Steve Kim of Max Boxing was told by promoter Dan Goossen that a James Toney-Hasim Rahman fight is set for July, and that he was simply working on finding a TV slot for the bout.
The two previously met in 2006 for the WBC title in a dreadful draw that featured Toney as fat as he ever got, at 237 pounds on his 5'10" frame, and is considered by most to be a fight that Rahman should have won on the judges' scorecards. I suppose the motivating factor as far as a hype line is "unfinished business," but that fight was so much older than two years of age in terms of relevance that it might as well be Fenech-Nelson III.

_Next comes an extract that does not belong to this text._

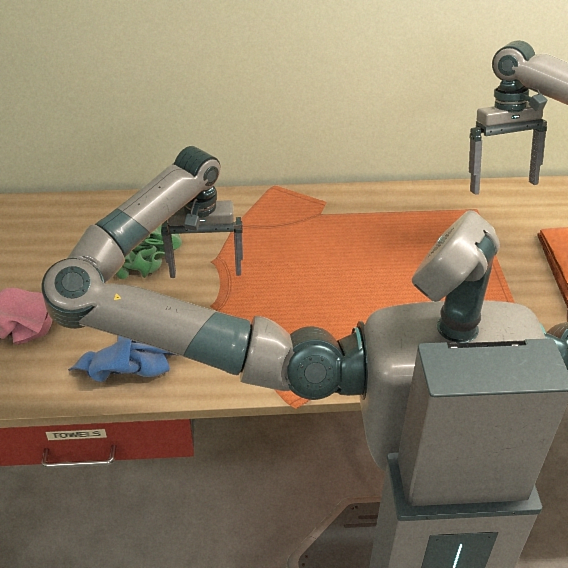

Since the two last met, here's what has happened in each of their careers.
Hasim Rahman
- Dropped the WBC strap five months later (August 2006) to Oleg Maskaev in a mild upset with a scintillating finish, a 12th round TKO with an official time of 43 seconds remaining in the bout.
- Took ten months off, and came back on Vs. to fight Taurus Sykes in an ugly, awful ten-round unanimous decision win. Rahman was Toney-fat for this fight, weighing in at a career-high 261 pounds and looking every bit as out of shape as that would make one expect.
- Lost 11 pounds and knocked out Dicky Ryan in two rounds in Mt. Pleasant, Michigan. Lost 10 more and knocked out Cerrone Fox in one in Sault Ste. Marie, Michigan.
- Took on and defeated the delightfully quirky veteran Zuri Lawrence (23-13-4, 0 KO as of this writing), and gutted out a much harder than it should have been 10th round TKO. At the time of stoppage, Lawrence led on one card, 86-84, and Rahman led on the other two, 86-84 and 88-82.
James Toney
- Six months after the draw against Rahman, he lost a split decision against Samuel Peter in a WBC mandatory. Most felt Peter won the fight, but Gale Van Hoy scored it 115-112 for Toney. Peter won the other cards, 116-111 both times.
- Four months after the Peter bout, the WBC held an ordered rematch mandatory, which was B.S., but that's the way it is. This time, Peter dominated, routing Toney on scores of 118-110, 118-110 and 119-108.
- Another four months passed and Toney took a stay-warm fight against journeyman Danny Batchelder, who, like Toney, started his career much lighter. Batchelder came in as a super middleweight/light heavyweight, though he obviously never reached the levels that "Lights Out" did in his prime. Toney struggled to an anemic split decision victory. After the fight, Toney tested positive for steroids for the second time in his career, though he got his suspension reduced to six months after appealing and claiming someone must have tampered with his water bottle. Yeah, that must've been it.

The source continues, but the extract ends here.